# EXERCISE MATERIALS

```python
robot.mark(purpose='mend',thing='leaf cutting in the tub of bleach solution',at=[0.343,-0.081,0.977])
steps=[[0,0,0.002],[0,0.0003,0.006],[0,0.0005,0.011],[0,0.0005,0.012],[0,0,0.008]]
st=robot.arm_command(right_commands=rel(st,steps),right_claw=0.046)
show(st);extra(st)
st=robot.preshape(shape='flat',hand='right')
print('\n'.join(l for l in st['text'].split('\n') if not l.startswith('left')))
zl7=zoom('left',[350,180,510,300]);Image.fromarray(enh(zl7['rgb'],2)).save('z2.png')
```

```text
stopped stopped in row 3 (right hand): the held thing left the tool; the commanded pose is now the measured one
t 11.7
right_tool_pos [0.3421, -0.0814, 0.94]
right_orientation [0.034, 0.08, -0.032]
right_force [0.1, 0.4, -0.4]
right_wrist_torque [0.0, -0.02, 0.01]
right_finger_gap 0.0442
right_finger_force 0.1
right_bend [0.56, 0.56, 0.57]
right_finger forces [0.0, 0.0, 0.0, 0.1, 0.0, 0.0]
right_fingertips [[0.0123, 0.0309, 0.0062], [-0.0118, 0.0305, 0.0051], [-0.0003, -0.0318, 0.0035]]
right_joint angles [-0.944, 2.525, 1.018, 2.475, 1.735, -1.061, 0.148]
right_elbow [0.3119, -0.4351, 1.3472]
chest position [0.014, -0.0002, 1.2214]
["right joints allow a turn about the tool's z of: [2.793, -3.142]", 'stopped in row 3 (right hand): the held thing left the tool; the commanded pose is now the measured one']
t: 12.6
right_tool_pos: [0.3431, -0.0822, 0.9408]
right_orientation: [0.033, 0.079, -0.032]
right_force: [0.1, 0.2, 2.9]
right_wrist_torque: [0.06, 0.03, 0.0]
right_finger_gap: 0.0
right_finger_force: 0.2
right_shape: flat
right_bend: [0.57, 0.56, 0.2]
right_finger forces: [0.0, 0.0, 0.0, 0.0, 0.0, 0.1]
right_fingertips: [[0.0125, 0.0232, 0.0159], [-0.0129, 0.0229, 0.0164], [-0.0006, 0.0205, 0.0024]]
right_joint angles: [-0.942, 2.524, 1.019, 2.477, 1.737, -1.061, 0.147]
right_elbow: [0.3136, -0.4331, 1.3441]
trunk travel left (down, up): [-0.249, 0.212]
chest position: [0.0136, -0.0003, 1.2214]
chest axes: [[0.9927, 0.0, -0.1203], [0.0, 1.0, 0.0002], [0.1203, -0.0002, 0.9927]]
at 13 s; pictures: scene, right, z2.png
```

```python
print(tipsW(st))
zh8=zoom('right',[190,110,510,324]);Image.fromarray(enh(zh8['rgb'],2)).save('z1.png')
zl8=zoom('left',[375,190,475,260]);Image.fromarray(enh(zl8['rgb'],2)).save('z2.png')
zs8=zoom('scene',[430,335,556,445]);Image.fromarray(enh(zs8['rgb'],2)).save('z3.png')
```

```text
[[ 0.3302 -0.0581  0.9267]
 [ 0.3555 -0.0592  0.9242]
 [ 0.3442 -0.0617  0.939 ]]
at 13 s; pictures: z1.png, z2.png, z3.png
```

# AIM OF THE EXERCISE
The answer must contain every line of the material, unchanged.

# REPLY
```python
robot.mark(purpose='mend',thing='leaf cutting in the tub of bleach solution',at=[0.343,-0.081,0.977])
steps=[[0,0,0.002],[0,0.0003,0.006],[0,0.0005,0.011],[0,0.0005,0.012],[0,0,0.008]]
st=robot.arm_command(right_commands=rel(st,steps),right_claw=0.046)
show(st);extra(st)
st=robot.preshape(shape='flat',hand='right')
print('\n'.join(l for l in st['text'].split('\n') if not l.startswith('left')))
zl7=zoom('left',[350,180,510,300]);Image.fromarray(enh(zl7['rgb'],2)).save('z2.png')
```

```text
stopped stopped in row 3 (right hand): the held thing left the tool; the commanded pose is now the measured one
t 11.7
right_tool_pos [0.3421, -0.0814, 0.94]
right_orientation [0.034, 0.08, -0.032]
right_force [0.1, 0.4, -0.4]
right_wrist_torque [0.0, -0.02, 0.01]
right_finger_gap 0.0442
right_finger_force 0.1
right_bend [0.56, 0.56, 0.57]
right_finger forces [0.0, 0.0, 0.0, 0.1, 0.0, 0.0]
right_fingertips [[0.0123, 0.0309, 0.0062], [-0.0118, 0.0305, 0.0051], [-0.0003, -0.0318, 0.0035]]
right_joint angles [-0.944, 2.525, 1.018, 2.475, 1.735, -1.061, 0.148]
right_elbow [0.3119, -0.4351, 1.3472]
chest position [0.014, -0.0002, 1.2214]
["right joints allow a turn about the tool's z of: [2.793, -3.142]", 'stopped in row 3 (right hand): the held thing left the tool; the commanded pose is now the measured one']
t: 12.6
right_tool_pos: [0.3431, -0.0822, 0.9408]
right_orientation: [0.033, 0.079, -0.032]
right_force: [0.1, 0.2, 2.9]
right_wrist_torque: [0.06, 0.03, 0.0]
right_finger_gap: 0.0
right_finger_force: 0.2
right_shape: flat
right_bend: [0.57, 0.56, 0.2]
right_finger forces: [0.0, 0.0, 0.0, 0.0, 0.0, 0.1]
right_fingertips: [[0.0125, 0.0232, 0.0159], [-0.0129, 0.0229, 0.0164], [-0.0006, 0.0205, 0.0024]]
right_joint angles: [-0.942, 2.524, 1.019, 2.477, 1.737, -1.061, 0.147]
right_elbow: [0.3136, -0.4331, 1.3441]
trunk travel left (down, up): [-0.249, 0.212]
chest position: [0.0136, -0.0003, 1.2214]
chest axes: [[0.9927, 0.0, -0.1203], [0.0, 1.0, 0.0002], [0.1203, -0.0002, 0.9927]]
at 13 s; pictures: scene, right, z2.png
```

```python
print(tipsW(st))
zh8=zoom('right',[190,110,510,324]);Image.fromarray(enh(zh8['rgb'],2)).save('z1.png')
zl8=zoom('left',[375,190,475,260]);Image.fromarray(enh(zl8['rgb'],2)).save('z2.png')
zs8=zoom('scene',[430,335,556,445]);Image.fromarray(enh(zs8['rgb'],2)).save('z3.png')
```

```text
[[ 0.3302 -0.0581  0.9267]
 [ 0.3555 -0.0592  0.9242]
 [ 0.3442 -0.0617  0.939 ]]
at 13 s; pictures: z1.png, z2.png, z3.png
```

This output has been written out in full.